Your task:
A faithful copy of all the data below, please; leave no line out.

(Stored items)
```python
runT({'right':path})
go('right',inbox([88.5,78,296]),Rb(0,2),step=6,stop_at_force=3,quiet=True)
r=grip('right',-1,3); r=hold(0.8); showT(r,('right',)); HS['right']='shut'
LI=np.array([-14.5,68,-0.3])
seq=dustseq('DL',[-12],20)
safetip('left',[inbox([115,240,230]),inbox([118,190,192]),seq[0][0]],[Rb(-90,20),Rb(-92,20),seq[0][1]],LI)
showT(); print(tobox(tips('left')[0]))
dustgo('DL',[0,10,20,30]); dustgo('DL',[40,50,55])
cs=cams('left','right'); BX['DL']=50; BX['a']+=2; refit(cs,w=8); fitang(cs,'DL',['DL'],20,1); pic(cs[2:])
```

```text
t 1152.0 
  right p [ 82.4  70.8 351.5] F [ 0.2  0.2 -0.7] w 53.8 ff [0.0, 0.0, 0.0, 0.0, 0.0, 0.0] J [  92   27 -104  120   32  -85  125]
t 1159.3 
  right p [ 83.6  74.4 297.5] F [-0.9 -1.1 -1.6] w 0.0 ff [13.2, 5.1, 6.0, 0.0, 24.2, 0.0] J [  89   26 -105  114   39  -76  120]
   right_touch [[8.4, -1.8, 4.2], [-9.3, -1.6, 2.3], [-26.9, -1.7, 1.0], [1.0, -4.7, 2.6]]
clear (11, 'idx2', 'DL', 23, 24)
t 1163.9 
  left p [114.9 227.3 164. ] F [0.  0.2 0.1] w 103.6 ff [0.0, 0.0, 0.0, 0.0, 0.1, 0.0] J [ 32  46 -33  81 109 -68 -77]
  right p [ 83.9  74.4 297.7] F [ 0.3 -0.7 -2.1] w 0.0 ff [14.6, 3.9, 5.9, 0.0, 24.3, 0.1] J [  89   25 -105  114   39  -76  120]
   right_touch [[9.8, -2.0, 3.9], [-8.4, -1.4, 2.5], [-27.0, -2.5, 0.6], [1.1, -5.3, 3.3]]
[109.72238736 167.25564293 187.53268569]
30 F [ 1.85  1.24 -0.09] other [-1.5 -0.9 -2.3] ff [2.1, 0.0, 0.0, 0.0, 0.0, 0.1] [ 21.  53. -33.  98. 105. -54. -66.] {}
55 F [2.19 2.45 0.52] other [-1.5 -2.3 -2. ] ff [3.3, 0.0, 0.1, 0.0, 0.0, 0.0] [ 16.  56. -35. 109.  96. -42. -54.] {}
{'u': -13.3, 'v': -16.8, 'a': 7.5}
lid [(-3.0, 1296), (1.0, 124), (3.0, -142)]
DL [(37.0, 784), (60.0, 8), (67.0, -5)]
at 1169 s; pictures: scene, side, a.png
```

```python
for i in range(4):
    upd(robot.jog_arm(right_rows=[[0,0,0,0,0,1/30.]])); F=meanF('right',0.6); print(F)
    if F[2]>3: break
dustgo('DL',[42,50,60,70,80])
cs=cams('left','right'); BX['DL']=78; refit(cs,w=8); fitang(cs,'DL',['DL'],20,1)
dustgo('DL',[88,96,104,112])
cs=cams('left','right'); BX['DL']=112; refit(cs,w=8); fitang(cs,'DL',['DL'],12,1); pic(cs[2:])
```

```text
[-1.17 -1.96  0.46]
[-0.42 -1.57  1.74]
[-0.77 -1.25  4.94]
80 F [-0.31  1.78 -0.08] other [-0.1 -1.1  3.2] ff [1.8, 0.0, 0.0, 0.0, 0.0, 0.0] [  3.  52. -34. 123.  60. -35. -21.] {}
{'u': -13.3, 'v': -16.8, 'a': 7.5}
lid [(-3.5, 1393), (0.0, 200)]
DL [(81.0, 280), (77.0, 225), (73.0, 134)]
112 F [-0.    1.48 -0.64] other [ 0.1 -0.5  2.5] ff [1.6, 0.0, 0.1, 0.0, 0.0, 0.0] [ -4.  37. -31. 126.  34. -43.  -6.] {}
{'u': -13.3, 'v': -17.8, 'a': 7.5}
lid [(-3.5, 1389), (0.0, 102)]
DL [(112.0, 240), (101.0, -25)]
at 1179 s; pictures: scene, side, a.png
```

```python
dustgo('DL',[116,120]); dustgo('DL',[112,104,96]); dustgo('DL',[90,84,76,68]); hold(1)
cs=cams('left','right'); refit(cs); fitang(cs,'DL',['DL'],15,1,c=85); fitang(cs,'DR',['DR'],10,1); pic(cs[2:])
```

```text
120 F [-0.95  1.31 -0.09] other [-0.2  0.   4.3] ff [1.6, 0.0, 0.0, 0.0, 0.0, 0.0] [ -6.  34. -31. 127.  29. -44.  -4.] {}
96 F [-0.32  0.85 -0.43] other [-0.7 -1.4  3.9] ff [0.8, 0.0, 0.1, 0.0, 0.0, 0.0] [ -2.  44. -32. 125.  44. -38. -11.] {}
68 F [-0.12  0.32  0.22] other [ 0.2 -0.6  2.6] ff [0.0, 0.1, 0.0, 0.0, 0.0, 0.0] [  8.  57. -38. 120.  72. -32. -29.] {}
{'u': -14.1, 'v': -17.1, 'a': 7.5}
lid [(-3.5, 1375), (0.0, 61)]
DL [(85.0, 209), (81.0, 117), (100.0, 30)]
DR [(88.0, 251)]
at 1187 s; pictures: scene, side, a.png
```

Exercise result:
```python
runT({'right':path})
go('right',inbox([88.5,78,296]),Rb(0,2),step=6,stop_at_force=3,quiet=True)
r=grip('right',-1,3); r=hold(0.8); showT(r,('right',)); HS['right']='shut'
LI=np.array([-14.5,68,-0.3])
seq=dustseq('DL',[-12],20)
safetip('left',[inbox([115,240,230]),inbox([118,190,192]),seq[0][0]],[Rb(-90,20),Rb(-92,20),seq[0][1]],LI)
showT(); print(tobox(tips('left')[0]))
dustgo('DL',[0,10,20,30]); dustgo('DL',[40,50,55])
cs=cams('left','right'); BX['DL']=50; BX['a']+=2; refit(cs,w=8); fitang(cs,'DL',['DL'],20,1); pic(cs[2:])
```

```text
t 1152.0 
  right p [ 82.4  70.8 351.5] F [ 0.2  0.2 -0.7] w 53.8 ff [0.0, 0.0, 0.0, 0.0, 0.0, 0.0] J [  92   27 -104  120   32  -85  125]
t 1159.3 
  right p [ 83.6  74.4 297.5] F [-0.9 -1.1 -1.6] w 0.0 ff [13.2, 5.1, 6.0, 0.0, 24.2, 0.0] J [  89   26 -105  114   39  -76  120]
   right_touch [[8.4, -1.8, 4.2], [-9.3, -1.6, 2.3], [-26.9, -1.7, 1.0], [1.0, -4.7, 2.6]]
clear (11, 'idx2', 'DL', 23, 24)
t 1163.9 
  left p [114.9 227.3 164. ] F [0.  0.2 0.1] w 103.6 ff [0.0, 0.0, 0.0, 0.0, 0.1, 0.0] J [ 32  46 -33  81 109 -68 -77]
  right p [ 83.9  74.4 297.7] F [ 0.3 -0.7 -2.1] w 0.0 ff [14.6, 3.9, 5.9, 0.0, 24.3, 0.1] J [  89   25 -105  114   39  -76  120]
   right_touch [[9.8, -2.0, 3.9], [-8.4, -1.4, 2.5], [-27.0, -2.5, 0.6], [1.1, -5.3, 3.3]]
[109.72238736 167.25564293 187.53268569]
30 F [ 1.85  1.24 -0.09] other [-1.5 -0.9 -2.3] ff [2.1, 0.0, 0.0, 0.0, 0.0, 0.1] [ 21.  53. -33.  98. 105. -54. -66.] {}
55 F [2.19 2.45 0.52] other [-1.5 -2.3 -2. ] ff [3.3, 0.0, 0.1, 0.0, 0.0, 0.0] [ 16.  56. -35. 109.  96. -42. -54.] {}
{'u': -13.3, 'v': -16.8, 'a': 7.5}
lid [(-3.0, 1296), (1.0, 124), (3.0, -142)]
DL [(37.0, 784), (60.0, 8), (67.0, -5)]
at 1169 s; pictures: scene, side, a.png
```

```python
for i in range(4):
    upd(robot.jog_arm(right_rows=[[0,0,0,0,0,1/30.]])); F=meanF('right',0.6); print(F)
    if F[2]>3: break
dustgo('DL',[42,50,60,70,80])
cs=cams('left','right'); BX['DL']=78; refit(cs,w=8); fitang(cs,'DL',['DL'],20,1)
dustgo('DL',[88,96,104,112])
cs=cams('left','right'); BX['DL']=112; refit(cs,w=8); fitang(cs,'DL',['DL'],12,1); pic(cs[2:])
```

```text
[-1.17 -1.96  0.46]
[-0.42 -1.57  1.74]
[-0.77 -1.25  4.94]
80 F [-0.31  1.78 -0.08] other [-0.1 -1.1  3.2] ff [1.8, 0.0, 0.0, 0.0, 0.0, 0.0] [  3.  52. -34. 123.  60. -35. -21.] {}
{'u': -13.3, 'v': -16.8, 'a': 7.5}
lid [(-3.5, 1393), (0.0, 200)]
DL [(81.0, 280), (77.0, 225), (73.0, 134)]
112 F [-0.    1.48 -0.64] other [ 0.1 -0.5  2.5] ff [1.6, 0.0, 0.1, 0.0, 0.0, 0.0] [ -4.  37. -31. 126.  34. -43.  -6.] {}
{'u': -13.3, 'v': -17.8, 'a': 7.5}
lid [(-3.5, 1389), (0.0, 102)]
DL [(112.0, 240), (101.0, -25)]
at 1179 s; pictures: scene, side, a.png
```

```python
dustgo('DL',[116,120]); dustgo('DL',[112,104,96]); dustgo('DL',[90,84,76,68]); hold(1)
cs=cams('left','right'); refit(cs); fitang(cs,'DL',['DL'],15,1,c=85); fitang(cs,'DR',['DR'],10,1); pic(cs[2:])
```

```text
120 F [-0.95  1.31 -0.09] other [-0.2  0.   4.3] ff [1.6, 0.0, 0.0, 0.0, 0.0, 0.0] [ -6.  34. -31. 127.  29. -44.  -4.] {}
96 F [-0.32  0.85 -0.43] other [-0.7 -1.4  3.9] ff [0.8, 0.0, 0.1, 0.0, 0.0, 0.0] [ -2.  44. -32. 125.  44. -38. -11.] {}
68 F [-0.12  0.32  0.22] other [ 0.2 -0.6  2.6] ff [0.0, 0.1, 0.0, 0.0, 0.0, 0.0] [  8.  57. -38. 120.  72. -32. -29.] {}
{'u': -14.1, 'v': -17.1, 'a': 7.5}
lid [(-3.5, 1375), (0.0, 61)]
DL [(85.0, 209), (81.0, 117), (100.0, 30)]
DR [(88.0, 251)]
at 1187 s; pictures: scene, side, a.png
```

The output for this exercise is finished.